單純接孩子赴豫終究只能惠及少數家庭。授人以魚不如授人以漁,金庚醫院與當地合作,在和田、喀什建立四家腦癱康復機構,選派130多名新疆骨幹醫師赴河南培訓,十一年累計培養700餘名康復醫療人員。同時手把手教授患兒家長薰蒸、按摩、PT訓練等技能,讓他們既能照料孩子,也能就業增收。

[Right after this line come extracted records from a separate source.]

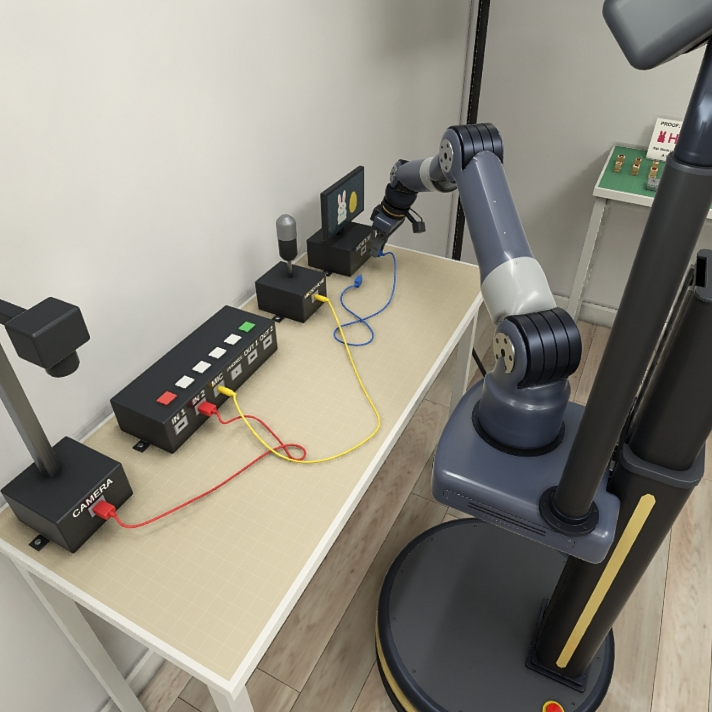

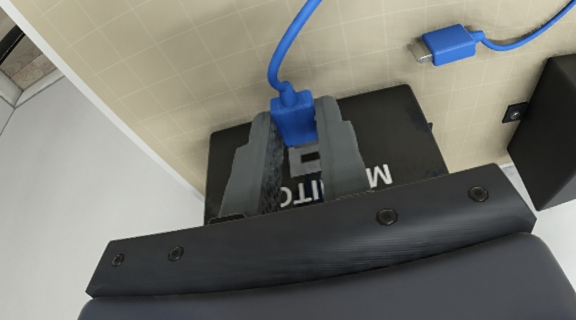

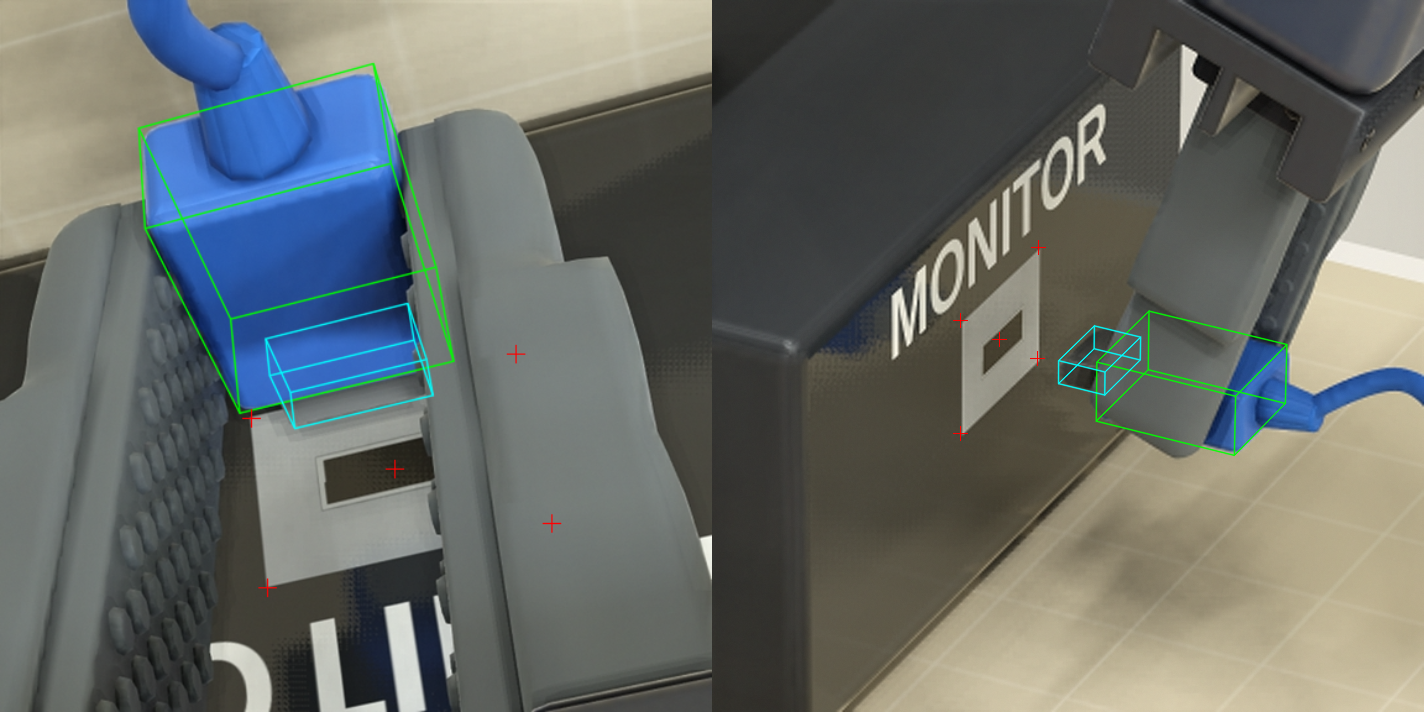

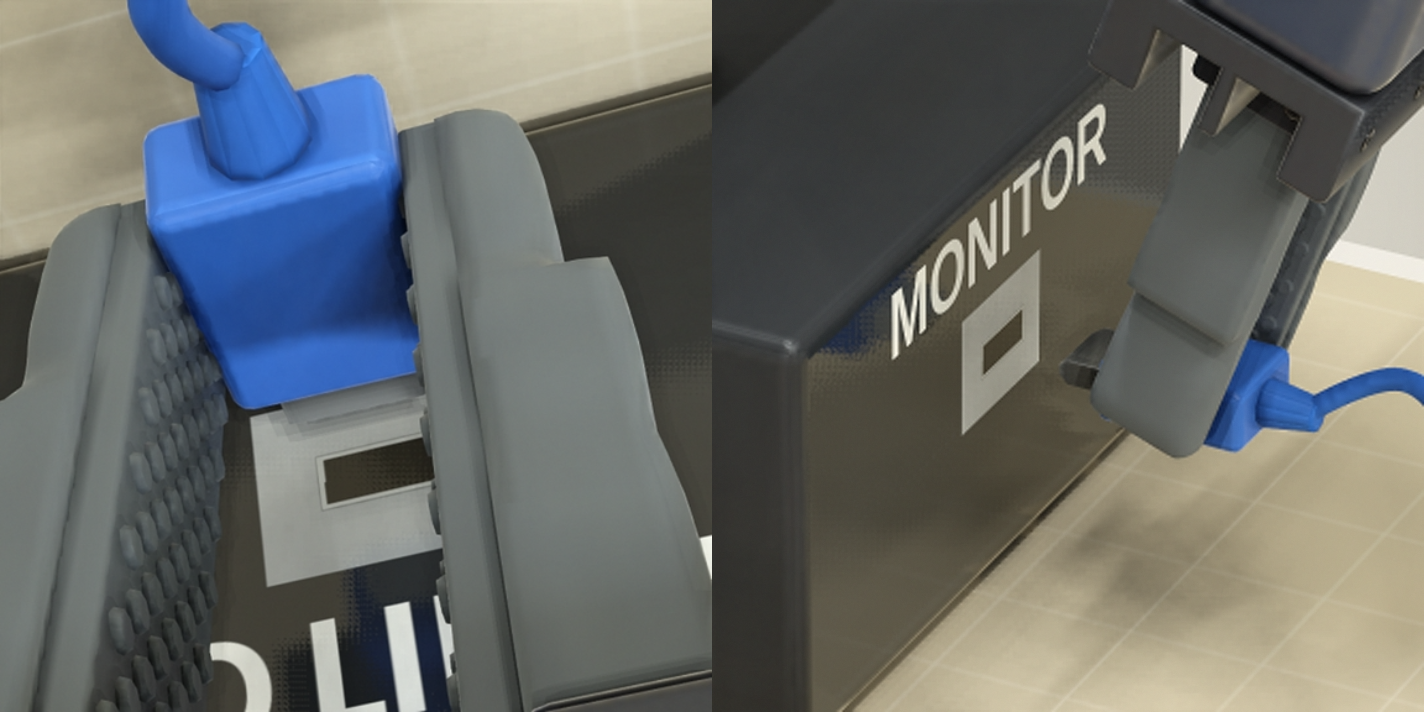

截至目前,宋兆普已26次赴疆巡診,其團隊在新疆耕耘11年,累計救治孩子7600多名。中央電視臺《新聞聯播》兩次報導,得到中央領導批示肯定。宋兆普深有感觸:"通過十一年的援疆交流、交往,我們和當地群眾,特別是少數民族群眾,處得像親戚一樣。每次到他們家裏巡診、家訪或者做客,他們都會捧出奶茶、瓜果,拿出家裏最好的食物招待我們,大家圍坐在一起又說又笑,其樂融融。邊疆不再是書本上的地理概念,而是祖國大家庭骨肉相連的親人所在的地方。"
一根銀針的遠方:非遺的當代使命
面對"2025中國非遺年度新聞人物"的榮譽,宋兆普心中有更宏大的圖景。
中醫藥走向世界,最大阻礙不是語言翻譯,而是兩套認知體系的差異。陰陽五行、經絡氣血,在西方話語中沒有對應概念。但療效是全世界共通的硬邏輯——針灸在海外廣為接受,不是所有人理解經絡學說,而是止痛康復的效果真實可感。宋兆普認為,中醫藥出海,療效先行;最高境界,是讓世界讀懂中醫背後中國人看待生命、看待自然的東方智慧。

宋兆普借助現代影像,將中醫藥治療更加精細化,通過前後對比驗證治療效果。
談及未來,他有一個夢想:"南有長庚,北有金庚"——把金庚中醫建設成為具有世界影響力的醫療機構,讓兒童腦癱康復體系造福全球更多患兒,期待一批比自己更優秀的年輕傳承人接續奮鬥。
如果留給年輕中醫人一句話,他說:"先學做人,再學做醫;把根紮進經典裏,把腳踩在臨床上,把心放在患者身上。"
習近平總書記指出,中醫藥學是中國古代科學的瑰寶,也是打開中華文明寶庫的鑰匙。宋兆普用四十六年行醫實踐,把這把鑰匙遞到了更多人手中。
從汝州鄉村診室那一記振聾發聵的巴掌,到福利院裏面對殘孤孩童的鄭重承諾;從打破家族秘傳的桎梏,到沿著古老絲路西行八千裏。宋兆普以一名非遺傳承人的實踐回答時代命題:非遺不是博物館封存的舊物,而是活在當下的力量。它可以紮根縣域醫院,可以跨越千山萬水,成為治病救人的技術,成為民族團結的紐帶,成為中華文明對外交流的窗口。
藥香悠悠,絲路綿長。一手上承先輩傳承,一手托舉萬千生命。宋兆普的行醫之路,是一位中醫人的人生,也是當代中醫藥守正創新、走向廣闊世界的縮影。